Сказание о Джэнкире - страница 17
Океан Волнующийся – разнотравье необозримое.
Мать-Земля! Позволь восхититься нелицемерно твоим неистовством и фантазией! Поражаюсь, с какою страстью и выдумкой Ты предаешься творению – украшаешь жизнь благолепно и радостно! Да и на пользу тож живым существам: размножайтесь и благоденствуйте!
А горы!..
Что может сравниться с ними в этом прекрасном и благословенном мире? Какое гордое в них величие! Какое могущество некичливое!
Чаара неожиданно для себя оглянулась. Поймала таинственный взгляд, идущий откуда неведомо? Отчего ж беспокойство?
Ча-а-ра…
Кто окликнул ее? Почудилось?
Горы стояли во весь горизонт. Невозмутимые. Загадочные. Не они ли окликнули? Но откуда им знать ее имя? Безотчетное смущение, которое почему-то переживала в эту минуту Чаара, перешло в чувство вовсе уж не понятной ей и необъяснимой виноватости.

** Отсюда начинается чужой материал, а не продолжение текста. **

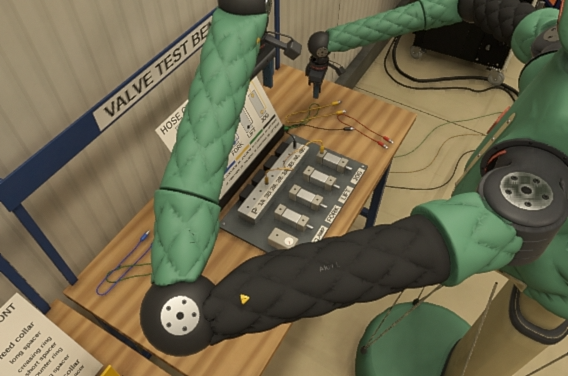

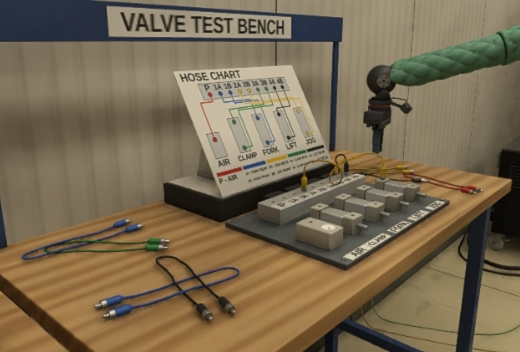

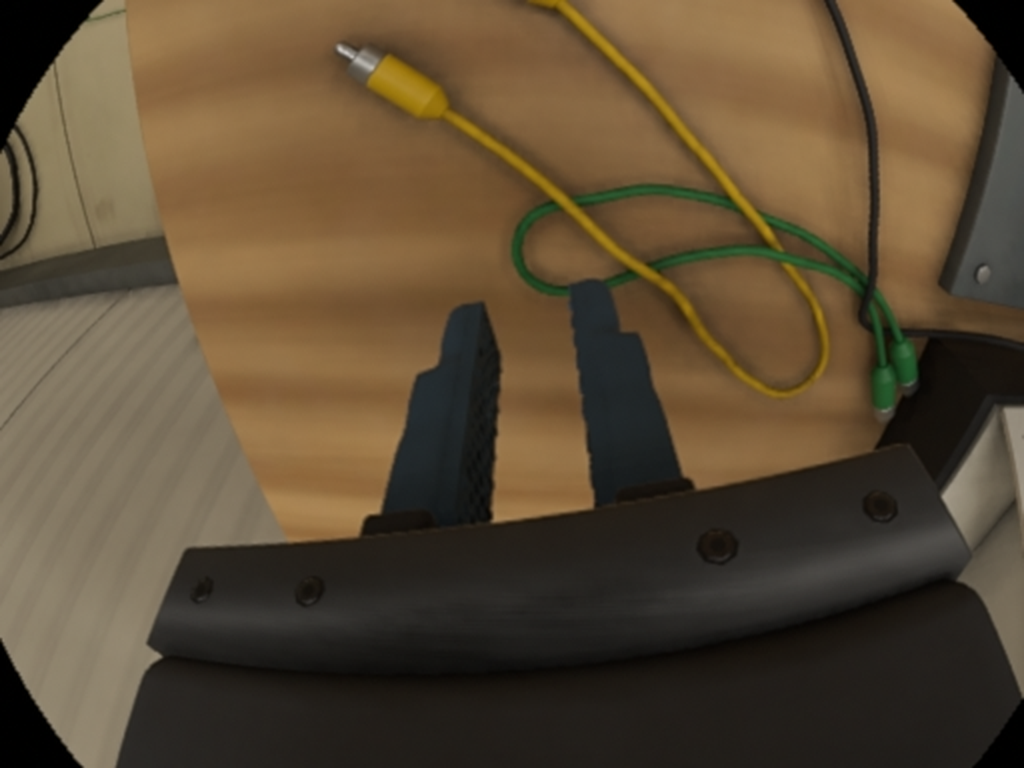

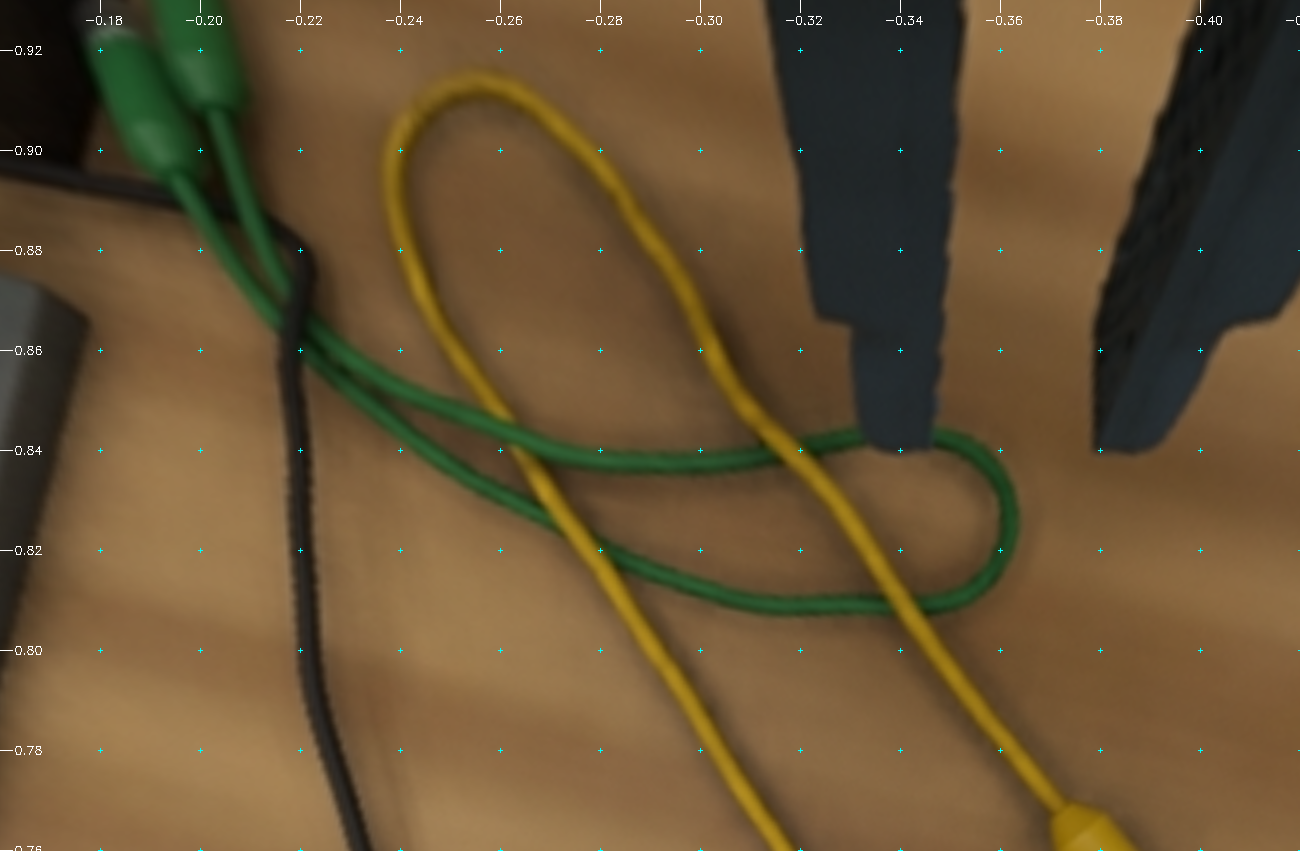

Может, оттого, что кто-то ждал ее здесь, надеялся, что вернется, а она и думать не думала о «ком-то», для кого вся жизнь, весь сокровенный смысл ее – взглянуть хотя бы единым глазком на нас, блудных детей, – возвратившихся; и уверить себя, что и в беспамятстве мы тосковали о них. Вернулась же? Случайно. Этого могло бы никогда и не произойти.
Горы же между тем, морща свои каменные лбы, мучительно пытались что-то вспомнить. И вдруг – узнали в ней ту прекрасную девушку, которая когда-то, тысячу, а может, миллион лет назад, точно так же олененком-тугутом мчалась по гребню горного склона…
Но только та девушка была не одна. За ней в серебряной тунике скользил юноша. Звал ее: Ча-а-ра! А она летела с развевающимися на бегу волосами и смеялась… Ах да! Волосы у той девушки были похожи на золотые струи, у этой – чернее ночи. Значит, сестры? И сомневаться нечего.
Куда потом исчезли те девушка и юноша? Наверное, вернулись на свою родину – невидимую с этого края земли звезду Эль-Сухейль. А может, и на какую другую. Мало ли звезд на ночном небосводе? Они ушли не на совсем – оставили на земле имя. Его запомнил тростник.
И вот эхо отозвалось – Ча-а-ра!..
Подошло облако. На нем четко прорисовалась фигурка. Чаара стояла с зажмуренными глазами. Долго ли? Кто мог знать это. Но вот, тряхнувши головкой, отогнала что-то смутное, поглядела на мир полным взором и… тоже как будто что-то вспомнила. Узнала.
Эти горы, которые она видела теперь наяву, приходили в ее сны, точно звали-манили ее; и тогда она на миг просыпалась – взволнованная, охваченная каким-то неясным предчувствием счастья, громадностью будущего ее существования и еще чем-то, не имеющим определения, – ощущением, которое должно же было стать когда-то мыслью.
Где-то Чаара вычитала, что «у действительно настоящих людей (тогда же подумала: «Значит, есть и ненастоящие?» – но не задержалась на этом) сердце склонно к добру». Горы эти подобны таким людям. Вот она сейчас нежится на их живой зеленой груди и наслаждается необозримой ширью родной земли. Не будь гор, кто бы вознес ее в поднебесье? И вот что еще удивительно. Некоторые жалуются, что при виде гор чувствуют себя ничтожной букашкой. А Чаара – наоборот: стоит ей взглянуть на горы – кажется, вроде бы и в росте прибавляет, и умом-разумом возвышается. Не мысль еще – тоже предчувствие. А родится мысль-то? Обязательно. Радость тому порукой.
И не знает Чаара, что уже думает, – сердце трепещет от радости. Оно мыслит.
Глаза-очи сияют восторгом первооткрытия и первознания – они мыслят.